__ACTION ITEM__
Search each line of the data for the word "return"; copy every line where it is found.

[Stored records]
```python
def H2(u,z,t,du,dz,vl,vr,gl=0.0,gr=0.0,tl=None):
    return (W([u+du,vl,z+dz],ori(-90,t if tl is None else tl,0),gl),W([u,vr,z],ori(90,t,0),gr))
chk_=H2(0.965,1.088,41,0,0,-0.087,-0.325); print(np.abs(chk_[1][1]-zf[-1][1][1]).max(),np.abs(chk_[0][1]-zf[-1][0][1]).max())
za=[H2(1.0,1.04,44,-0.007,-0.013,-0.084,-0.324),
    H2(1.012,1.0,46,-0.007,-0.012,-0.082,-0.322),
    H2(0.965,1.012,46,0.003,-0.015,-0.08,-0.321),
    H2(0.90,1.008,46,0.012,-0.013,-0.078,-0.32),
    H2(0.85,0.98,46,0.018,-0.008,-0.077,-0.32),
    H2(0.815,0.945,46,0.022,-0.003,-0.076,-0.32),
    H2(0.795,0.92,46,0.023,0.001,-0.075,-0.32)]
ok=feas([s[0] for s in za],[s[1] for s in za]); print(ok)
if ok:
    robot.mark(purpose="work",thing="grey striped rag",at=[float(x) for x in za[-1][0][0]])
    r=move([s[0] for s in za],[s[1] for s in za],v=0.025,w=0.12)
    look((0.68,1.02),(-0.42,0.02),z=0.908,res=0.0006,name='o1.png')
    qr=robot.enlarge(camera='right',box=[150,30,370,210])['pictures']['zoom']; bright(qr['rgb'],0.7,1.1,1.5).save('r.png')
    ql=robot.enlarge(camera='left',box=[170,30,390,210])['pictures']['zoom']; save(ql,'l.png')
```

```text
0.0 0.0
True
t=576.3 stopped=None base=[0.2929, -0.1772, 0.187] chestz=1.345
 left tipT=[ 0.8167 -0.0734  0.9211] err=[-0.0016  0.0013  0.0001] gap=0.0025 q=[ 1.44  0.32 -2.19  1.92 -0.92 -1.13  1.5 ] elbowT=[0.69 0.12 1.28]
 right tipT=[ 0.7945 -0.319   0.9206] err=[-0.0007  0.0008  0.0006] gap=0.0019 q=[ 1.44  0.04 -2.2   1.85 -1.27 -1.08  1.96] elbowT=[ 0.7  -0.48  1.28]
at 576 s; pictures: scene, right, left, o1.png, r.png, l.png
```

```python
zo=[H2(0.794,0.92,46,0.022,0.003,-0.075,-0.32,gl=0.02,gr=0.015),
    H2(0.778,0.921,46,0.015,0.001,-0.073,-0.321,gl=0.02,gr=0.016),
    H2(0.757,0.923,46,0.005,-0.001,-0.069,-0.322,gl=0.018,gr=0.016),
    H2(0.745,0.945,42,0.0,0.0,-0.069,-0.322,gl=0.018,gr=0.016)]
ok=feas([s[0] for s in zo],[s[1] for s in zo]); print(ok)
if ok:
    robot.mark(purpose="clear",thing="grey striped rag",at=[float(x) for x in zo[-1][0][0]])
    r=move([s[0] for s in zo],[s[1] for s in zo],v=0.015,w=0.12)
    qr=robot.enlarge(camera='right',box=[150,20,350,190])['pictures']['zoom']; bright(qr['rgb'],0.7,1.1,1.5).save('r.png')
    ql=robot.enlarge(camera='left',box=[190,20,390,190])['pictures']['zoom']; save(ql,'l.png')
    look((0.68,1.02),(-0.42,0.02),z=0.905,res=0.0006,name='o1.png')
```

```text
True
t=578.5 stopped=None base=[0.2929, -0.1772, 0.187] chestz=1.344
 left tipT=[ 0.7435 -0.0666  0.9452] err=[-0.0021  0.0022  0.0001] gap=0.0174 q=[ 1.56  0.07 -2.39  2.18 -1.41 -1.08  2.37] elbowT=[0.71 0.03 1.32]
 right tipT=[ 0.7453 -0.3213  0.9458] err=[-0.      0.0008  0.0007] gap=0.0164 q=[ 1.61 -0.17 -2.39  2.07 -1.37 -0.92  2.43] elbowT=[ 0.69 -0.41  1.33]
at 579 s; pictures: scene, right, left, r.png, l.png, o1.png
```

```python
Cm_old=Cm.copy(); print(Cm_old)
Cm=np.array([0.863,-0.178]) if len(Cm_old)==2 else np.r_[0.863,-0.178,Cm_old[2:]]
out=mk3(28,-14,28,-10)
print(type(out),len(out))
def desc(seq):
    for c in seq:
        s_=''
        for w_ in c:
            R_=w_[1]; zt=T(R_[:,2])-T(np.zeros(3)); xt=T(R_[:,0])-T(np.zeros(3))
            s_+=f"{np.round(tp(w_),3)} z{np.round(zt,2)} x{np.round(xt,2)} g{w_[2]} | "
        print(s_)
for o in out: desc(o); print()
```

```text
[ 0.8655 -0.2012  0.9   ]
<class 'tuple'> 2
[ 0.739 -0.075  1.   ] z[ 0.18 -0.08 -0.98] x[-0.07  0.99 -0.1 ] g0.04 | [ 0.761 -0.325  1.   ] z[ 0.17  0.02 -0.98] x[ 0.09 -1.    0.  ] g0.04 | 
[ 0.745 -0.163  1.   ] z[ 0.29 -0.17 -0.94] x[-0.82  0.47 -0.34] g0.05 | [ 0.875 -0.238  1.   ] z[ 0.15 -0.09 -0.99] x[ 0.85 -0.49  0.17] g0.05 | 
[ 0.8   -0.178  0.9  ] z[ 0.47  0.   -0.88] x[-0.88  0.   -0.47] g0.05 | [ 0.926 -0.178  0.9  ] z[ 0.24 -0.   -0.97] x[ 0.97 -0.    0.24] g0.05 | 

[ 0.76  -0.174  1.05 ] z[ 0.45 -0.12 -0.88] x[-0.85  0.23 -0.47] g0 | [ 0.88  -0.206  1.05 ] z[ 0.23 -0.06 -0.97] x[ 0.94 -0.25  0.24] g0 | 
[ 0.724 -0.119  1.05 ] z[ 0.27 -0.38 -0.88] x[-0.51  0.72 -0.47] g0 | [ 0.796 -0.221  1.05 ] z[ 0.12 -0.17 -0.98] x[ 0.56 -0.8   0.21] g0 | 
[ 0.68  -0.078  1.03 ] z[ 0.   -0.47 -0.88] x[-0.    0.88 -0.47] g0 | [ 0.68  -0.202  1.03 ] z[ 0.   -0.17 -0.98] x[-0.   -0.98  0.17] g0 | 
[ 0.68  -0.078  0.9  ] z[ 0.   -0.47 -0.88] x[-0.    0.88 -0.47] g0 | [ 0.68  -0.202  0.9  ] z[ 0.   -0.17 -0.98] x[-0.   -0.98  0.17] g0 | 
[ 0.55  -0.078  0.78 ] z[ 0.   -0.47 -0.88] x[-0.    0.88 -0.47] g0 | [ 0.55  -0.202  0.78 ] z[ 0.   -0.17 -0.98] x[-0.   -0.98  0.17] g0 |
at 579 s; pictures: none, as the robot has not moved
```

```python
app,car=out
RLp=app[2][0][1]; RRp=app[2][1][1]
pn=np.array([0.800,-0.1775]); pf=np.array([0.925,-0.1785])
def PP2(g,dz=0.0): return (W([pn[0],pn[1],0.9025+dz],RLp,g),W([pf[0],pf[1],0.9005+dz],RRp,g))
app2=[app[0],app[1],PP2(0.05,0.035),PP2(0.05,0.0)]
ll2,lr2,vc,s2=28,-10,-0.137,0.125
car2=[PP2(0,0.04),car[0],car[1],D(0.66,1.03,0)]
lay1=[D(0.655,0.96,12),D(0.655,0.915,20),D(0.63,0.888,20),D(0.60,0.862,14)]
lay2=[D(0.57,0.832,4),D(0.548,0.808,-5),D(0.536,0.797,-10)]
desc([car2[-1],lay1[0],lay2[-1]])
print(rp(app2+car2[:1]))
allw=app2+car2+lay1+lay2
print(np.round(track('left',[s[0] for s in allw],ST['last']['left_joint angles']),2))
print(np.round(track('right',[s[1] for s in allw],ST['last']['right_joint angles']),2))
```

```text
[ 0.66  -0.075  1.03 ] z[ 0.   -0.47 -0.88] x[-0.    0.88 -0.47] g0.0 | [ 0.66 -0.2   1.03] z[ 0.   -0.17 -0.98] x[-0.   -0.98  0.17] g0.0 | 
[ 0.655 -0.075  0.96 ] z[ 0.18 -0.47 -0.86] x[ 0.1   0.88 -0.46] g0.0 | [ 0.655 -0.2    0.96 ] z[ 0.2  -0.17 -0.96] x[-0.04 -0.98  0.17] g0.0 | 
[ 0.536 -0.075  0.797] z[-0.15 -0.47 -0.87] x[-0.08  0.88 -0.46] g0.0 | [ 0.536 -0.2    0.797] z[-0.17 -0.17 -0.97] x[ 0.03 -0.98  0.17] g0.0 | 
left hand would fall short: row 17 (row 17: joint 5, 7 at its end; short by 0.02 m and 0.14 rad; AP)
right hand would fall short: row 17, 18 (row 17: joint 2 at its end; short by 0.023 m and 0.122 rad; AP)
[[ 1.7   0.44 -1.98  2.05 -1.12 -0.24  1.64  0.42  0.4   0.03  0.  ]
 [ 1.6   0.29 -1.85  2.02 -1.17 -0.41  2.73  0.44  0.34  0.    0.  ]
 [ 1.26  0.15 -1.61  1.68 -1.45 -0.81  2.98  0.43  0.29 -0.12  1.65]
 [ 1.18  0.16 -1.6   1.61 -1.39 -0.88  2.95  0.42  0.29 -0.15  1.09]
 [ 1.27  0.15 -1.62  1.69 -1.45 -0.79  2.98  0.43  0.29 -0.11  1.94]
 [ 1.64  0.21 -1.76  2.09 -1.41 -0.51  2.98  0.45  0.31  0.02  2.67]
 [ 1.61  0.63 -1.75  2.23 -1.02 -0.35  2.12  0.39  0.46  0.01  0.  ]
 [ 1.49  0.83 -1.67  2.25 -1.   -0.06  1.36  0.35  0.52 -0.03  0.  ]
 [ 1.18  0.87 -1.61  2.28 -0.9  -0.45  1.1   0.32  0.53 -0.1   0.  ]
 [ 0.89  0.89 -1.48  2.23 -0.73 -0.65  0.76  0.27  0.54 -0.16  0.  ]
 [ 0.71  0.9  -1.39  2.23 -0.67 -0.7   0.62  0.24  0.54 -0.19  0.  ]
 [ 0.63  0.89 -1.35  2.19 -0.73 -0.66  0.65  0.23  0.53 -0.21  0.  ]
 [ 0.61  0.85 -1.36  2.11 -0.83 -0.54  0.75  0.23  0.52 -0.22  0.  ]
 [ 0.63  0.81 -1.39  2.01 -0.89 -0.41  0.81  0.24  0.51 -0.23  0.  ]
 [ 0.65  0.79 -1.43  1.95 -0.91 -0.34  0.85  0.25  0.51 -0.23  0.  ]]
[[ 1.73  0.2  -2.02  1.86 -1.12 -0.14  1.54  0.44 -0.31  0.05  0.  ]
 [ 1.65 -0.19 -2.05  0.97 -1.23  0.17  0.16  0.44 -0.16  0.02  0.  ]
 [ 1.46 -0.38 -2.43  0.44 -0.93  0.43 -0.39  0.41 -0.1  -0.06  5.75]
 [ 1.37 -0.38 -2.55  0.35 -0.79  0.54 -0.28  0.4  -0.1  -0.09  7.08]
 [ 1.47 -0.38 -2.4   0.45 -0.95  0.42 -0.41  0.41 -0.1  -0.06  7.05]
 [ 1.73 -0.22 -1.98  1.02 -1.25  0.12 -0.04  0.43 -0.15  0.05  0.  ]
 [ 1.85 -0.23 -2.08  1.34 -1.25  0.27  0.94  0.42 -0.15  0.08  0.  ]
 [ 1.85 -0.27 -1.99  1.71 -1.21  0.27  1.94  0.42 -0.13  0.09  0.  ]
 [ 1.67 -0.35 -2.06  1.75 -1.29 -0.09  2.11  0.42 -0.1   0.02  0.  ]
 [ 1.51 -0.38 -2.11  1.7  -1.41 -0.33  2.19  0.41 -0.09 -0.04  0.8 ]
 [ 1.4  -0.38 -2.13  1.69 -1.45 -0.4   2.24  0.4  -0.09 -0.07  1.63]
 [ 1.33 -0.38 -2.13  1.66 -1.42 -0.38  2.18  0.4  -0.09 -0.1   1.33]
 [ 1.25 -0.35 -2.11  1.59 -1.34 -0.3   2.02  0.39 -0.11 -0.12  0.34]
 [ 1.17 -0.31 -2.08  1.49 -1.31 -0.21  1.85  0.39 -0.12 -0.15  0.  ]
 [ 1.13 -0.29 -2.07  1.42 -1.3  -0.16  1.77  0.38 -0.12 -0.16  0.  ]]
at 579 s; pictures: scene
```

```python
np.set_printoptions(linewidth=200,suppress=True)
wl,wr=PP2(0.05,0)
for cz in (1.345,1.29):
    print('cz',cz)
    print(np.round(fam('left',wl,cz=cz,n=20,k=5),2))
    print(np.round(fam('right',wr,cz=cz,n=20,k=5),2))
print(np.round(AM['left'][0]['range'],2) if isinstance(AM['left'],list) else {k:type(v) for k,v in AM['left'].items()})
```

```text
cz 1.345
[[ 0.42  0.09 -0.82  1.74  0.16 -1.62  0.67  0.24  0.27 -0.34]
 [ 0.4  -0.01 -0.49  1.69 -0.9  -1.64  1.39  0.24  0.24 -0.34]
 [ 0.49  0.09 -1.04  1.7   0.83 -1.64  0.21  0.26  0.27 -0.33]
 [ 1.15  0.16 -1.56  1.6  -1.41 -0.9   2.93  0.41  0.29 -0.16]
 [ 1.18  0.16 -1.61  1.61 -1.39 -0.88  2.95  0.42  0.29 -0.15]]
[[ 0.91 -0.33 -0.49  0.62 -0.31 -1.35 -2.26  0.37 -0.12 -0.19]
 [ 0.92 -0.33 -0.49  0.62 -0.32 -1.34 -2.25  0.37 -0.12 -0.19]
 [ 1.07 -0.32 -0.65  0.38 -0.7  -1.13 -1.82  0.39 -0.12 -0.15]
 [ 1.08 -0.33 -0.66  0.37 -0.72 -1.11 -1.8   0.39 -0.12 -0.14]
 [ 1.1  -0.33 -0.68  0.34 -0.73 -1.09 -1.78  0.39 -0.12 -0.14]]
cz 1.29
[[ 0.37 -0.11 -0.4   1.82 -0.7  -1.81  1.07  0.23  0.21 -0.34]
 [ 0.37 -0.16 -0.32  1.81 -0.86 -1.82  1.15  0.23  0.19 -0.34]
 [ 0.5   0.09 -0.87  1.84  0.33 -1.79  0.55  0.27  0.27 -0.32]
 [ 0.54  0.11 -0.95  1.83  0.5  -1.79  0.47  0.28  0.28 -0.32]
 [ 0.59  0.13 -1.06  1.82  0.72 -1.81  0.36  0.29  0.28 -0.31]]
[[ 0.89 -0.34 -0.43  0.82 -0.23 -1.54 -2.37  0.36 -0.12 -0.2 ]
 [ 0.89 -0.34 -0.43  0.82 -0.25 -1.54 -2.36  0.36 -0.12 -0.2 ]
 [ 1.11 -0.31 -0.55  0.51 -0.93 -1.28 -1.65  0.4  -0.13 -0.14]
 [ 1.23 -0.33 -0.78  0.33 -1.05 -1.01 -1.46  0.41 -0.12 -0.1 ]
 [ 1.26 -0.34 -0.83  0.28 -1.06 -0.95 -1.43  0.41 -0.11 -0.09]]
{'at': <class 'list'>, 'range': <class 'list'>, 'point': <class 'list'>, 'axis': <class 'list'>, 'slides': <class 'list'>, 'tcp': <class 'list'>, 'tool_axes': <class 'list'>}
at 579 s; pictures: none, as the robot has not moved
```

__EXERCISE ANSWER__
    return (W([u+du,vl,z+dz],ori(-90,t if tl is None else tl,0),gl),W([u,vr,z],ori(90,t,0),gr))
def PP2(g,dz=0.0): return (W([pn[0],pn[1],0.9025+dz],RLp,g),W([pf[0],pf[1],0.9005+dz],RRp,g))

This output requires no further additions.